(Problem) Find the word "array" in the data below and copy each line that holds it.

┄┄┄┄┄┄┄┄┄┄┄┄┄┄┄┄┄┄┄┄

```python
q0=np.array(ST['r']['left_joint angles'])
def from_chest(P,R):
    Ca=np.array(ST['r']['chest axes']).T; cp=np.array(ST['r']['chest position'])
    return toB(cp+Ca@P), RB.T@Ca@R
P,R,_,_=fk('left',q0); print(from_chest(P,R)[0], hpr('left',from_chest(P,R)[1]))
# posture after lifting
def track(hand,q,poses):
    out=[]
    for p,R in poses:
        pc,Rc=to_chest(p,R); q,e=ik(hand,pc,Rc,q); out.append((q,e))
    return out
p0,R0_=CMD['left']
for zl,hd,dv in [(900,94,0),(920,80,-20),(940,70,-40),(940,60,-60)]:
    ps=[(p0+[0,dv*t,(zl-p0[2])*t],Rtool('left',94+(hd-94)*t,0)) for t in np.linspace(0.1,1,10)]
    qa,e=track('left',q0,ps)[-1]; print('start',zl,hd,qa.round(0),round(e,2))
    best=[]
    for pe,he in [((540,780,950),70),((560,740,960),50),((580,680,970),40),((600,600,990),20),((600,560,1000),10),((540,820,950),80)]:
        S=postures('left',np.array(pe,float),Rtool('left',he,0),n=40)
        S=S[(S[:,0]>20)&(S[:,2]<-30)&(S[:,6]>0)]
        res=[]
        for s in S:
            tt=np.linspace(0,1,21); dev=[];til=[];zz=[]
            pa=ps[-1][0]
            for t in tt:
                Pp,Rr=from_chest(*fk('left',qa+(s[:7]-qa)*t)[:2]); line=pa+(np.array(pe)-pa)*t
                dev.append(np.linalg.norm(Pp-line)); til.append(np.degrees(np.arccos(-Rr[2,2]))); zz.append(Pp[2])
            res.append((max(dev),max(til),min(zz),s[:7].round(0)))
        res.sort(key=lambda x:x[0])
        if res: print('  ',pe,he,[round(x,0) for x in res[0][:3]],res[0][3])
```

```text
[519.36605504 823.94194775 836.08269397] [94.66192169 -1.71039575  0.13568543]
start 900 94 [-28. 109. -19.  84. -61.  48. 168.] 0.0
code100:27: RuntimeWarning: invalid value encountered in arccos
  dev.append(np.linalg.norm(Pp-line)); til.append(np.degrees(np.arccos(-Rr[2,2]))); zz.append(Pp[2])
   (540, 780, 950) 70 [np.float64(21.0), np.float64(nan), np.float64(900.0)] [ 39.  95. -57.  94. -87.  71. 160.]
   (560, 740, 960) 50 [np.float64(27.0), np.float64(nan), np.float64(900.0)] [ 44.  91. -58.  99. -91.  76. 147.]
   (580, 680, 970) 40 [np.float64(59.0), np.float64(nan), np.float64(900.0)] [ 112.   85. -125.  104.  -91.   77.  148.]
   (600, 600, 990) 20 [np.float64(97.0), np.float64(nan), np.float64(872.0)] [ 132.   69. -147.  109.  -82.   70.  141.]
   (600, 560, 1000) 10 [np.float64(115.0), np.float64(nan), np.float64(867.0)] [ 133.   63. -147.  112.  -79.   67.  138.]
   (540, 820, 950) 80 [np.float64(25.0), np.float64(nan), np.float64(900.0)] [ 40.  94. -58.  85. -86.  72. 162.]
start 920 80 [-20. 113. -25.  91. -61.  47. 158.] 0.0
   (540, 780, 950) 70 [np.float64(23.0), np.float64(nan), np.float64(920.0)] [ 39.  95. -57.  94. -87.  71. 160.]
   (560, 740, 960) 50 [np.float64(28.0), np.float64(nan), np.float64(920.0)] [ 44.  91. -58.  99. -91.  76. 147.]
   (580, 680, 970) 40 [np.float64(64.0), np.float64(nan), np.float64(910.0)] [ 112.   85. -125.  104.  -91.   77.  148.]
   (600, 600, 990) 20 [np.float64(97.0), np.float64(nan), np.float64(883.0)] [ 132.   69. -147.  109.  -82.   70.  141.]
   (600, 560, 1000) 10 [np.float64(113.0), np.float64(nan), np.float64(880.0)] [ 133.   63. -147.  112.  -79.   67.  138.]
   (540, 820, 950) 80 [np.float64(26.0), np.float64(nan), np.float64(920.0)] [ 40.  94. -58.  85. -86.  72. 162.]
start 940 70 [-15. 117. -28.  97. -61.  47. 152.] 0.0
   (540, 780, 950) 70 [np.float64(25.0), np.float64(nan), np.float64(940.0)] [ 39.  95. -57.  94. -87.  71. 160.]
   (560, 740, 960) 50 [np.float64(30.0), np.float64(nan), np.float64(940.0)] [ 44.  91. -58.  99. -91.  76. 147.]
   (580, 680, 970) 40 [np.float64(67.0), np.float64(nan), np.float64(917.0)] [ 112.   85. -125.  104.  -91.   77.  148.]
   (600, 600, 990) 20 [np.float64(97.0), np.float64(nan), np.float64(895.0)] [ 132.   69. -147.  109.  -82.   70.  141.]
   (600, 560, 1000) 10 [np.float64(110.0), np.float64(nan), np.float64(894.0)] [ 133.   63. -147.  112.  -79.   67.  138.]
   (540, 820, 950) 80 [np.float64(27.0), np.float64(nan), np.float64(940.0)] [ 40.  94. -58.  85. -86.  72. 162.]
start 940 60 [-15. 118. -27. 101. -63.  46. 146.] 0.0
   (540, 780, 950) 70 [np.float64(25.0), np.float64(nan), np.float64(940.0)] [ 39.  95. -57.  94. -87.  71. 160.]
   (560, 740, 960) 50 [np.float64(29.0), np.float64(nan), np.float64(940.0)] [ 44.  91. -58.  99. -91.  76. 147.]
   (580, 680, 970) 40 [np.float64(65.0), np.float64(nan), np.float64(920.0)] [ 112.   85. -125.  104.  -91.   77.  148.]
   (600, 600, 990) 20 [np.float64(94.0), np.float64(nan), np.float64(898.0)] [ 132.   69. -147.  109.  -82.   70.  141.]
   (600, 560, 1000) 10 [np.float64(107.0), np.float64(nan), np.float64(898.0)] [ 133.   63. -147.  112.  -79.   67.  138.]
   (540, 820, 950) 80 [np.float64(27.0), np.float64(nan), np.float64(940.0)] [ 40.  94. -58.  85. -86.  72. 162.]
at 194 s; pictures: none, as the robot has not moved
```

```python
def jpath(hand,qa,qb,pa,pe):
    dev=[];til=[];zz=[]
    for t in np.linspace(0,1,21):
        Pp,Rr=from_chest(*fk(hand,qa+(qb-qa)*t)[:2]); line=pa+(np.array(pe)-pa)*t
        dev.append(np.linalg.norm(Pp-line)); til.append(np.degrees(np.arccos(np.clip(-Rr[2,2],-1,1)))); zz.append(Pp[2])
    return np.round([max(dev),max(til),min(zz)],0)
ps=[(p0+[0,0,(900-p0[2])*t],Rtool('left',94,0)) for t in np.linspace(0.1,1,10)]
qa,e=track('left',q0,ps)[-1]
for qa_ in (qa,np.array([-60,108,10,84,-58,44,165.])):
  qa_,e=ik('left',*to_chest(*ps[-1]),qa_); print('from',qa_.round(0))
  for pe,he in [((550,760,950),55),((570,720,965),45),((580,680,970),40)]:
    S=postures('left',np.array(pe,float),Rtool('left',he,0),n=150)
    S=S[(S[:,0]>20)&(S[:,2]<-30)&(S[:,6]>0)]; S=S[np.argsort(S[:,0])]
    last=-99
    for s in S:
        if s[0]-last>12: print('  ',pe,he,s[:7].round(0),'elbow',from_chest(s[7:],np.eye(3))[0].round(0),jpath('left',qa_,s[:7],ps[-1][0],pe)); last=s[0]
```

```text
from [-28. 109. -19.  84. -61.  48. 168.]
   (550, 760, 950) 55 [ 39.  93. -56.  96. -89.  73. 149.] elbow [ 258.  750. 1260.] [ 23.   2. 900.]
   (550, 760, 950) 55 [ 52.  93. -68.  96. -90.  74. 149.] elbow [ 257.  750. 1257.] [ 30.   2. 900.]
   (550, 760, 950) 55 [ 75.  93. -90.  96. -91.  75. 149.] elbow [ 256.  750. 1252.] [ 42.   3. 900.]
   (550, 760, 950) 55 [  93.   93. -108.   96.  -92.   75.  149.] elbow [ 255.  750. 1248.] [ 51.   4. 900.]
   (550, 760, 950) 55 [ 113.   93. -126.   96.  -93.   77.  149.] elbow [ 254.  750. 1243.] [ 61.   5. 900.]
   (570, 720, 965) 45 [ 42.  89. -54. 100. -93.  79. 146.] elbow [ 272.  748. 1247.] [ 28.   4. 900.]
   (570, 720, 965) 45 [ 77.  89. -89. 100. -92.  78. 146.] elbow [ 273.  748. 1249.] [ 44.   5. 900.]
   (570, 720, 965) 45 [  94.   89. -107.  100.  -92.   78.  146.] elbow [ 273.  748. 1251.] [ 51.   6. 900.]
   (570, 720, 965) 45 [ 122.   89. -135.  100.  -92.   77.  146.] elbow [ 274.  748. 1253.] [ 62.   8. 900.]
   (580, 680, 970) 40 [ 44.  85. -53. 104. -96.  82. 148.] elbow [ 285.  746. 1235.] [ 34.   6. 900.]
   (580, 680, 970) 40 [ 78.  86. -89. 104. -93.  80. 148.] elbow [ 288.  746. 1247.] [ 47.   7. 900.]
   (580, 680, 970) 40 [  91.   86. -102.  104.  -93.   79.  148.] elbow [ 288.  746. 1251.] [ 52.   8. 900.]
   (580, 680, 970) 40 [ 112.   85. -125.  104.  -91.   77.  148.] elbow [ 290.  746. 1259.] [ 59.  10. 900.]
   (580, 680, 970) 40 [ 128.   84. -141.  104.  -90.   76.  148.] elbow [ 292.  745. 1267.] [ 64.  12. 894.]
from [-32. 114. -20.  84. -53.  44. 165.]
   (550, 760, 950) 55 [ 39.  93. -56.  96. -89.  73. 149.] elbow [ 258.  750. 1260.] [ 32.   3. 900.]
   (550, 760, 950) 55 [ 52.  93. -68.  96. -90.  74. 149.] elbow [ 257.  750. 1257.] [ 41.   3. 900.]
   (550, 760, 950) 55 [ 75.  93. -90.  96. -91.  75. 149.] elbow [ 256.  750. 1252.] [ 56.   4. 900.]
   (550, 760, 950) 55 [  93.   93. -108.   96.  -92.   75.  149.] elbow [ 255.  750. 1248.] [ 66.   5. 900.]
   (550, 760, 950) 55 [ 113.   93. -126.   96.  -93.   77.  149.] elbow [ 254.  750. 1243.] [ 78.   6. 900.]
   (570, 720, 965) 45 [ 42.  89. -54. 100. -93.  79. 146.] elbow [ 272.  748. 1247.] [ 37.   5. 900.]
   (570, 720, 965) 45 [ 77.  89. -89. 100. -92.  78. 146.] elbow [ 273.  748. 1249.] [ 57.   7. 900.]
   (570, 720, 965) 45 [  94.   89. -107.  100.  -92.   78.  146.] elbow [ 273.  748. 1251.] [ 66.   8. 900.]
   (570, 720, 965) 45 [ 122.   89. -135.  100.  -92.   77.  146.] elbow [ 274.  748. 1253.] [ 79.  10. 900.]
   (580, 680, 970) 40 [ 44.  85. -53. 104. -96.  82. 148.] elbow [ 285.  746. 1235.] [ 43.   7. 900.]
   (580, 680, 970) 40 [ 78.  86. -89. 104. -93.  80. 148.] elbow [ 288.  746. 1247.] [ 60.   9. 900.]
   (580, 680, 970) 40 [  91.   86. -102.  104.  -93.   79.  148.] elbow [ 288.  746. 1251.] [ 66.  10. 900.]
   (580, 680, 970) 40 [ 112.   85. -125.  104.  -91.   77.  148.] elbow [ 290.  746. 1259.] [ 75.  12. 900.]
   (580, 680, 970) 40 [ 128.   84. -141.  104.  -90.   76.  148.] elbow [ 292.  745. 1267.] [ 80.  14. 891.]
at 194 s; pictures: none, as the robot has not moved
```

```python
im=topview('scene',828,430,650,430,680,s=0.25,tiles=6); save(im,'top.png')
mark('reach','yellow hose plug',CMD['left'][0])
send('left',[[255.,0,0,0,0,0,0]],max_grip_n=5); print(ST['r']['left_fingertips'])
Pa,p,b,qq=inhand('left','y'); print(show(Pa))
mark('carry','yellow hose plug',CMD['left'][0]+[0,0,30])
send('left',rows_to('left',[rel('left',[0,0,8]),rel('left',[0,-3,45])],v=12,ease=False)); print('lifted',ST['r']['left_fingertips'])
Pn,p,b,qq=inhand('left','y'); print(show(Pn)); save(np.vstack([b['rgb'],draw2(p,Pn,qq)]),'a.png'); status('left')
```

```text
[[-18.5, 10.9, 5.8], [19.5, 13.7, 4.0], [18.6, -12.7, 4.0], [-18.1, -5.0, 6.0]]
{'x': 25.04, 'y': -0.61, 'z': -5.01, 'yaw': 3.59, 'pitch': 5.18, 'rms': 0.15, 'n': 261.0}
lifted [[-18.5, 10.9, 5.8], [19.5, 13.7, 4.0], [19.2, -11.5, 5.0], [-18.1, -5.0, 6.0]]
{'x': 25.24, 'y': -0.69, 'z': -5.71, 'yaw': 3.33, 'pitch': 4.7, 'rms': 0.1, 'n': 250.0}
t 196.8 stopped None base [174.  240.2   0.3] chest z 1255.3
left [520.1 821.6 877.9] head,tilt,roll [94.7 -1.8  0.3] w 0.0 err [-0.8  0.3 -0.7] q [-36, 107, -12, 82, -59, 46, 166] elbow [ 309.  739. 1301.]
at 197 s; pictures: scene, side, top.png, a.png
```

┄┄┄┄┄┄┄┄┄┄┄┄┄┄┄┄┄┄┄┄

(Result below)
q0=np.array(ST['r']['left_joint angles'])
    Ca=np.array(ST['r']['chest axes']).T; cp=np.array(ST['r']['chest position'])
        S=postures('left',np.array(pe,float),Rtool('left',he,0),n=40)
                Pp,Rr=from_chest(*fk('left',qa+(s[:7]-qa)*t)[:2]); line=pa+(np.array(pe)-pa)*t
        Pp,Rr=from_chest(*fk(hand,qa+(qb-qa)*t)[:2]); line=pa+(np.array(pe)-pa)*t
for qa_ in (qa,np.array([-60,108,10,84,-58,44,165.])):
    S=postures('left',np.array(pe,float),Rtool('left',he,0),n=150)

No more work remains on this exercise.